12. They try to make you feel as though they are always right, and you are wrong.  (gaslighting- he always told me that it was my anxiety, or it was all in my head. I was overexagerating everything I was feeling when he treated me wrong. So, I felt like my feelings were always invalid. I just trusted what I was told.)  
13. They accuse or blame you of things you know aren’t true. (basically read everything above.But, I eventually believed what he said was all true and I was just crazy)
14. They are intolerant of any seeming lack of respect. (My feelings were never accounted for. He always said that what I do doesn’t affect your feelings. For a part of that, I do believe that people are not responsible for other people’s emotions, but at the same time, he literally did not care how his actions or words affected me ever.

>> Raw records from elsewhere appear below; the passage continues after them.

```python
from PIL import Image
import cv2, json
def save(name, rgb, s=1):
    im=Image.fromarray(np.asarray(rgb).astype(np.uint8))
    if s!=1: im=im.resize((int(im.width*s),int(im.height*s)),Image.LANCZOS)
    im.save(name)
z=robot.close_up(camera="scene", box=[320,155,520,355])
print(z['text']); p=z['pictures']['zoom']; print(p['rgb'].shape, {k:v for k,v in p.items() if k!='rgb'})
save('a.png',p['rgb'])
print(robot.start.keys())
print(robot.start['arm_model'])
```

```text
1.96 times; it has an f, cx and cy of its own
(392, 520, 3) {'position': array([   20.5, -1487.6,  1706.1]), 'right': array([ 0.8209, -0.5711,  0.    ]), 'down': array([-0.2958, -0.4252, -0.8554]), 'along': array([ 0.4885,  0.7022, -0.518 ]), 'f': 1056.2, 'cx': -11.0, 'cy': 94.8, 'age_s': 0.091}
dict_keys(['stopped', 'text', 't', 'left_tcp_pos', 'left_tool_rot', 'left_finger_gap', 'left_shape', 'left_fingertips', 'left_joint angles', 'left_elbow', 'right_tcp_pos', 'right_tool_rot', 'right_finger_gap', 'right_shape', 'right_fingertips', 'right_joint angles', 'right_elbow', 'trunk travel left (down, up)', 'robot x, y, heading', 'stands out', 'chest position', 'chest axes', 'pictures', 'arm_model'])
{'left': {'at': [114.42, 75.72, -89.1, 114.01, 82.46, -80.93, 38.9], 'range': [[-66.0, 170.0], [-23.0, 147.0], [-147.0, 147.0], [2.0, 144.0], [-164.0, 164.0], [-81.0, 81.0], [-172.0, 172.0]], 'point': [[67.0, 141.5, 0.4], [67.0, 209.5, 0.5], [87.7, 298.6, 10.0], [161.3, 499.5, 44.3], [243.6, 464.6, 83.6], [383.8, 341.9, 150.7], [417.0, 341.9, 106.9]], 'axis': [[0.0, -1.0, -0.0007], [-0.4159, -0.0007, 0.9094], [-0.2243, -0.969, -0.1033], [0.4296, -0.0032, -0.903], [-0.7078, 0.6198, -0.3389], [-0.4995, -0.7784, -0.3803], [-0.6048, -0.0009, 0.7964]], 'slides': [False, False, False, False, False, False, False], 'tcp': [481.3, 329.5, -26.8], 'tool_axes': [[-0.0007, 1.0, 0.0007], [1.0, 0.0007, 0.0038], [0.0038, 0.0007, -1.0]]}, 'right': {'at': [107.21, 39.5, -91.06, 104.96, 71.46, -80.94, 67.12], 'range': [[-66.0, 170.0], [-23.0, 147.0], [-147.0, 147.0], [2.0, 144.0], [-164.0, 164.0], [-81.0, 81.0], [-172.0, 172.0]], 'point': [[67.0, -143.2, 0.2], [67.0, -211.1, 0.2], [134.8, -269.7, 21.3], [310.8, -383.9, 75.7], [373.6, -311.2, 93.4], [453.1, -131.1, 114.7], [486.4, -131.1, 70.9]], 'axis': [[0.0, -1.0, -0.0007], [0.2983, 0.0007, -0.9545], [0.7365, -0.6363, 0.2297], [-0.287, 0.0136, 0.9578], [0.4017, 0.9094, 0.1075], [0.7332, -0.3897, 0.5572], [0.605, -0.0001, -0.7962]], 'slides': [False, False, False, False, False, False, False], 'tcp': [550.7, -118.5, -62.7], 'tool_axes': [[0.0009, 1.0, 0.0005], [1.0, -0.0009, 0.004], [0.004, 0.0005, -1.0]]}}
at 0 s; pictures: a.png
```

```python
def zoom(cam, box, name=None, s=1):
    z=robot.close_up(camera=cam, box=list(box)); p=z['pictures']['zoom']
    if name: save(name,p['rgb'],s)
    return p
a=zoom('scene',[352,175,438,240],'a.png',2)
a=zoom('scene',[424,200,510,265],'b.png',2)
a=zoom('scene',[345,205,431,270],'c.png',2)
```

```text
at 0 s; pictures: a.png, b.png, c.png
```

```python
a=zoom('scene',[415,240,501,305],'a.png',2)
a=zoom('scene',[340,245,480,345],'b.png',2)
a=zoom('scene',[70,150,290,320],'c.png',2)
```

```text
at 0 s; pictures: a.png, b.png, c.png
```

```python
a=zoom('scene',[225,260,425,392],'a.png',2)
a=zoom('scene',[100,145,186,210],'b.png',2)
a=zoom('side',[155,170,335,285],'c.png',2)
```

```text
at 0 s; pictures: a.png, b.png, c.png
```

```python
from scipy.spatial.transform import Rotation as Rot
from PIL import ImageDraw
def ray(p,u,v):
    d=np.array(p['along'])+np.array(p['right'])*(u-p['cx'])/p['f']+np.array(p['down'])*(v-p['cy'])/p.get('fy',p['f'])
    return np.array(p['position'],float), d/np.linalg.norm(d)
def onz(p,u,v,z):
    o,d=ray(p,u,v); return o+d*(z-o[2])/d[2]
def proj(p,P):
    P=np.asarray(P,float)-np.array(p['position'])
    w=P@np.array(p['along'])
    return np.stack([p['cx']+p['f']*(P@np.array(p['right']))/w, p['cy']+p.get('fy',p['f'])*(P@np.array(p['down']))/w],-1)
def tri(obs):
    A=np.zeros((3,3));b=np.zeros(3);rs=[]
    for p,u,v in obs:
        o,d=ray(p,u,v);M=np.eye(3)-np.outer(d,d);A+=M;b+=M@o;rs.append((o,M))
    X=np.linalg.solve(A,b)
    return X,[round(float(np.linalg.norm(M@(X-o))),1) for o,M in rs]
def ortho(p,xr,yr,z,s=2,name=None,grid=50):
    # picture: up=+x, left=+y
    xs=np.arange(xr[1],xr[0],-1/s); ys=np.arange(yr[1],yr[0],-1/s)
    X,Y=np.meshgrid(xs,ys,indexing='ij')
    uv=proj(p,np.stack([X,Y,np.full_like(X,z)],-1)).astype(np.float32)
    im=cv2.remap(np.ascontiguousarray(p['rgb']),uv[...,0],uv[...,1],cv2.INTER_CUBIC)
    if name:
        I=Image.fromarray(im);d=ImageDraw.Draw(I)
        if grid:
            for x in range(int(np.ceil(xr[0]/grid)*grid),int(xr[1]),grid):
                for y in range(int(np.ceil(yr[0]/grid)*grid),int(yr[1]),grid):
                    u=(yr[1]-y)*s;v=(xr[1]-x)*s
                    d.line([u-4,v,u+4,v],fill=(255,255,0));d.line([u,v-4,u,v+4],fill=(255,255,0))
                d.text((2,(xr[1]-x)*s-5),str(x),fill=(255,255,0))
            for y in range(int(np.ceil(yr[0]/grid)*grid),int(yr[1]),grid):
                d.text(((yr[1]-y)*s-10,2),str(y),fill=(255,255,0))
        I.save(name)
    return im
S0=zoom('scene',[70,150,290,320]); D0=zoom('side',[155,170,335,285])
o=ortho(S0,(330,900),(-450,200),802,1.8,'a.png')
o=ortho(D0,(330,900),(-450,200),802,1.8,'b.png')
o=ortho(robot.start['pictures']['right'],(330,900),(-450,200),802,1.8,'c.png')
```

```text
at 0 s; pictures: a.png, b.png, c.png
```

There’s a difference between knowing where the line is and having no space to care about how you affect anyone at all, ever.)
15. They make excuses for their behavior, try to blame others, and have difficulty apologizing. (When I reported him for rape to my university, he blamed it on his mental illness, specifically ADHD and bipolar. But that’s only one of the instances.)
16. The repeatedly cross your boundaries and ignore your requests. (See above for the general idea of him not respecting my boundaries. I also told him that I don’t want to hear about anything sexual with your other partners and I don’t want to hear about your other partner’s personal lives, but I ended up seeing a nude picture of one, knowing very personal stories about each of them, and also realizing that they know almost every personal detail about me as well, even though I told him that I don’t want my information going to any of his partners.)
17.They resort to pouting or withdrawal to get attention or attain what they want.  (withdraw all the time)
 18. They don’t show you empathy or compassion. (he very rarely cared about my feelings. He did not compromise to help. Compromise is needed in a relationship)
19. They play the victim and try to deflect blame to you rather than taking personal responsibility. (He blamed him raping me on his mental illness, etc)
20. They disengage or use neglect or abandonment to punish or frighten you. (Again, he stopped talking to me if I was in a bad mood. Very rarely would he talk to me on bad moments. He also stranded me at the hospital once after he called the cops on me)
21. They don’t seem to notice or care about your feelings. (already covered this)
With all that said, I know that I was completely unaware of the fact that i was being emotional abusive to him. I am not sure if he was aware he was being emotional abusive towards me. I have confronted him in the past about a few of the things in the list and he always said that he never meant to do certain things, but most of the things on the list, I have not confronted him with, so I’m not sure if he actually knows or realizes that he does some of those things. It’s not really conclusive if he was emotionally abusive on purpose, because I know I surely was not. I never meant to act that way or do those things above and it breaks my heart. I know that he has hurt me in so many ways, but I still don’t believe that he deserved what I did to him. No one deserves to hurt in these ways. I’m not really sure on how to move past this. I think writing this was the first step. I think I need to get back into counseling this fall. I won’t be able to go to counseling all year, but I will be able to go until decemeber, which is better than nothing. 
Even with coming to terms with some of this, it still never excuses anything. It will never excuse my behavior and it will never excuse his behavior. What we both did in the relationship was not okay. We had good times, along with the bad. Neither erase the other and neither condone the other. I just think that this is a lot of grey area and i’m not used to dealing or coping with grey area. I’ve lived with black and white thinking my entire life and now I have to learn to come to terms with things that aren’t as easy as definitive answers and conclusions. Life is messy and not everything fits in nice little boxes.